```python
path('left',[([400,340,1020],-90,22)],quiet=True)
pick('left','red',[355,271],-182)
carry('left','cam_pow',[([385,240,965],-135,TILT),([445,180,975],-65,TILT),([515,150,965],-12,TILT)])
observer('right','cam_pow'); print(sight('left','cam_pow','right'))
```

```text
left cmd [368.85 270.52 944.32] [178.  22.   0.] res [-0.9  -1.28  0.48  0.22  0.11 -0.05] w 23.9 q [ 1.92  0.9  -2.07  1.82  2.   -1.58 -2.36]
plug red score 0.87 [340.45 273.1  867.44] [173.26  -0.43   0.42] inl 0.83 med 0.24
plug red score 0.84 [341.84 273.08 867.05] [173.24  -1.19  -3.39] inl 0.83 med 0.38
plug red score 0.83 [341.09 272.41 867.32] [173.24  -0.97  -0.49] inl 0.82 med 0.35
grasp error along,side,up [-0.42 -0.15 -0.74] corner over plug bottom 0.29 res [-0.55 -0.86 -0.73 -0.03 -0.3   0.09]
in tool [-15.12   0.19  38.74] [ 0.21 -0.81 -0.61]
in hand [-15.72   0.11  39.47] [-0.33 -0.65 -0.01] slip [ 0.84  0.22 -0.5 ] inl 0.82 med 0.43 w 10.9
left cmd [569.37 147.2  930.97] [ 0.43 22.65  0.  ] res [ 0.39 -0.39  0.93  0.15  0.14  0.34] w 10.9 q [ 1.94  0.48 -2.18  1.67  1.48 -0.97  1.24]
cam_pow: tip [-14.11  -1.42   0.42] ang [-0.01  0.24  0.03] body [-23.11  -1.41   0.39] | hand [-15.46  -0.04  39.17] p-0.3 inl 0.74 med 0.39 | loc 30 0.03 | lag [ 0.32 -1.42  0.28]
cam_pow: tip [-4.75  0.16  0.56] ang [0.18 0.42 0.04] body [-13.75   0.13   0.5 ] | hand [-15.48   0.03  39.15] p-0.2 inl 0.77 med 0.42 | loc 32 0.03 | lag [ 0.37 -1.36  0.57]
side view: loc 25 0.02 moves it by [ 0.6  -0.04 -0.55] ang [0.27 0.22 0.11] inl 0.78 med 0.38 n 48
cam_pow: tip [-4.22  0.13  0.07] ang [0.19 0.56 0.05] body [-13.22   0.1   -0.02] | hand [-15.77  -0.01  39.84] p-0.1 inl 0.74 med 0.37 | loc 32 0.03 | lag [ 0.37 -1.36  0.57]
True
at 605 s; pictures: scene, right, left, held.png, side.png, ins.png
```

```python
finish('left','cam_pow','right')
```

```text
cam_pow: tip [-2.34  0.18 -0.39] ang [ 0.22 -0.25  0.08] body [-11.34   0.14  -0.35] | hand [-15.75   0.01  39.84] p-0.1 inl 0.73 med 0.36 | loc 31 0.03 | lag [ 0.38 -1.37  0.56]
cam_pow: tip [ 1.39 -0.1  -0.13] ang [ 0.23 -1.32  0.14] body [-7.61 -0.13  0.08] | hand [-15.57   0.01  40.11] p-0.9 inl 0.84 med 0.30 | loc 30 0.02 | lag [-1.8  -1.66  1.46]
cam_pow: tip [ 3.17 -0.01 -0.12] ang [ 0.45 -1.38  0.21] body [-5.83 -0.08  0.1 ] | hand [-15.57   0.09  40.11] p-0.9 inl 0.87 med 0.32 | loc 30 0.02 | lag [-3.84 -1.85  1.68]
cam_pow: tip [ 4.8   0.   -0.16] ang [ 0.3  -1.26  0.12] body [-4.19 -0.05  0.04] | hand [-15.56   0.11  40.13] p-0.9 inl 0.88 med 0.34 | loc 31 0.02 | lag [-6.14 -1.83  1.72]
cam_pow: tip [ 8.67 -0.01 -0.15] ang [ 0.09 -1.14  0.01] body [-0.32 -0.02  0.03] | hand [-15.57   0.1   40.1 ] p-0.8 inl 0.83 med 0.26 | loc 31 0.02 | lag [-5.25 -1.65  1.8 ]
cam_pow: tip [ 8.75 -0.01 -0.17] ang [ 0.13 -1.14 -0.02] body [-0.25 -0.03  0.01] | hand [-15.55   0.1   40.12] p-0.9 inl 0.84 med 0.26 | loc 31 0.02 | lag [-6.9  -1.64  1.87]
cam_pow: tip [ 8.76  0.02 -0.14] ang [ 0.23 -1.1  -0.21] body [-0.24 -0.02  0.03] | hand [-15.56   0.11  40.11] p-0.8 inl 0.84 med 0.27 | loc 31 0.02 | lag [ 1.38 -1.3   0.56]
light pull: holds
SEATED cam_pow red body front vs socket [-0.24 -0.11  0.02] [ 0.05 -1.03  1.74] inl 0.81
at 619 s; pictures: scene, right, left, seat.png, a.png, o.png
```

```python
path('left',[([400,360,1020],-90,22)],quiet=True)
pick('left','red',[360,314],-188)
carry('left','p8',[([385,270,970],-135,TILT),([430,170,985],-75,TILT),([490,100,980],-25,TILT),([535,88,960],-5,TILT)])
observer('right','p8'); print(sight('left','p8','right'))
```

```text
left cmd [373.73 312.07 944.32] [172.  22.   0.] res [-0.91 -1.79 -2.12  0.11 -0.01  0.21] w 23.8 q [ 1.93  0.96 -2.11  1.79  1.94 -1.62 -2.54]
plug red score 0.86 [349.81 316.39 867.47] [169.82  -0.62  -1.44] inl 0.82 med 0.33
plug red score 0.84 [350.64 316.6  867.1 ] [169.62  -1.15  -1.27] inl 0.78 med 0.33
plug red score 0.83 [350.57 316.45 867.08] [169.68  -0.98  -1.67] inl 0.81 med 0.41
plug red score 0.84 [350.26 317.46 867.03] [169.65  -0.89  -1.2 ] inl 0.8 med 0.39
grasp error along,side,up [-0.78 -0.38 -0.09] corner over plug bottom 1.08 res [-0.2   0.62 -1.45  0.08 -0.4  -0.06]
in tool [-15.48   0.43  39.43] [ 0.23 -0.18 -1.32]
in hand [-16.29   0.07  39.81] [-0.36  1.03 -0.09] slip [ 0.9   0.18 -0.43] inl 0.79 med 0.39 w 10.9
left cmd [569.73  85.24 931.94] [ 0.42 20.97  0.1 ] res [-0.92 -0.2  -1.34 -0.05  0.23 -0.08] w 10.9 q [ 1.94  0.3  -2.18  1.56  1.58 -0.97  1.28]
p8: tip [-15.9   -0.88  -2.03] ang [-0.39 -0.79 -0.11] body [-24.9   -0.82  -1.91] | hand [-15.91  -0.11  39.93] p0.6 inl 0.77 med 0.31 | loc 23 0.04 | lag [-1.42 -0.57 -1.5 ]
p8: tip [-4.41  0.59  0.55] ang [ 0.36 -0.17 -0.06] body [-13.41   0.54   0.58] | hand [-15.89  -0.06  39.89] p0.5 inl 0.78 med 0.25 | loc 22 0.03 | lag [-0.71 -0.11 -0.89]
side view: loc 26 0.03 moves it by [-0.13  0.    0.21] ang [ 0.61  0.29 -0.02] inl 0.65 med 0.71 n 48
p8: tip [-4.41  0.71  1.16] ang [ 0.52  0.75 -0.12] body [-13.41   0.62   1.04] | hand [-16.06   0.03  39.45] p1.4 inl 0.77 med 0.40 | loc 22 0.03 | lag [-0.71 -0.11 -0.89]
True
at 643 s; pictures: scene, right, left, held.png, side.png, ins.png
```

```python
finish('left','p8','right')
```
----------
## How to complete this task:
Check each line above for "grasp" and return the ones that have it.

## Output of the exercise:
grasp error along,side,up [-0.42 -0.15 -0.74] corner over plug bottom 0.29 res [-0.55 -0.86 -0.73 -0.03 -0.3   0.09]
grasp error along,side,up [-0.78 -0.38 -0.09] corner over plug bottom 1.08 res [-0.2   0.62 -1.45  0.08 -0.4  -0.06]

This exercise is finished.